Joline Gutierez Krueger wrote today in the Albuquerque Journal of the trail of two handguns purchased in Albuquerque that were used by the purchaser in a spree killing in Pittsburgh. The tone of the article suggested that the killer would not have taken the action that he did if he had not been able to legally purchase the handguns in New Mexico and, by implication, that we could make the world a safer place by passing more restrictive laws on individual gun sales. The killer purchased the guns from an Albuquerque resident but was, in fact, a person with a previously treated psychological condition. The purchaser did not make that information available to the seller. So, Ms. Gutierez-Krueger implied that a simple change of gun sale requirements would have made this sale impossible.

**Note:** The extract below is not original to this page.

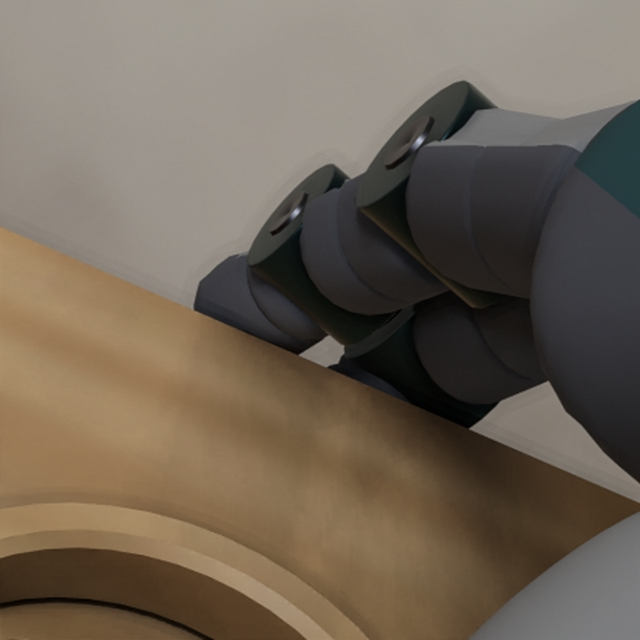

First, it is in no one’s advantage to have a person illegally use a gun in a crime. It casts a bad light on legal gun owners, and violent crime is not good for anyone. At question is whether more restrictive gun laws actually decrease violent crime. Statistics in Chicago, Washington DC, and Mexico, would argue against that. The two cities have the most restrictive gun laws in the nation and violent crime in them is much higher than here. The 2010 FBI Uniform Crime Reporting (UCR) statistics show that Chicago and Washington DC have homicide rates that are double to triple the rates in Albuquerque:
City | Homicides | Population | Deaths/100,000 | Reference |
Albuquerque | 42 | 545,389 | 7.71 | FBI UCR Statistics (See Link) |
Chicago | 432 | 2,883,649 | 14.98 | FBI UCR Statistics (See Link) |
District of Columbia | 132 | 601,732 | 21.94 | FBI UCR Statistics (See Link) |
Mexico | - | - | 18 | Wikipedia (See Link) |
A true proponent of more restrictive gun laws will argue that most of the homicides are because of citizens purchasing guns in more permissive states. To put that argument in perspective consider that legal gun sales in Mexico are nearly as restrictive as the UK with sales limited to a single gun store in Mexico City. Those restrictions have not helped Mexico avoid high murder rates. Their murder rate is 18 per 100,000 persons while the rate in the US as a whole is only 4.8 per hundred thousand.Certainly these rates do not argue effectively that increased gun restrictions would make the country a safer place.
It would be nice for an individual seller to have the option of doing an instant check on a purchaser. Currently that is not available to the individual seller of firearms.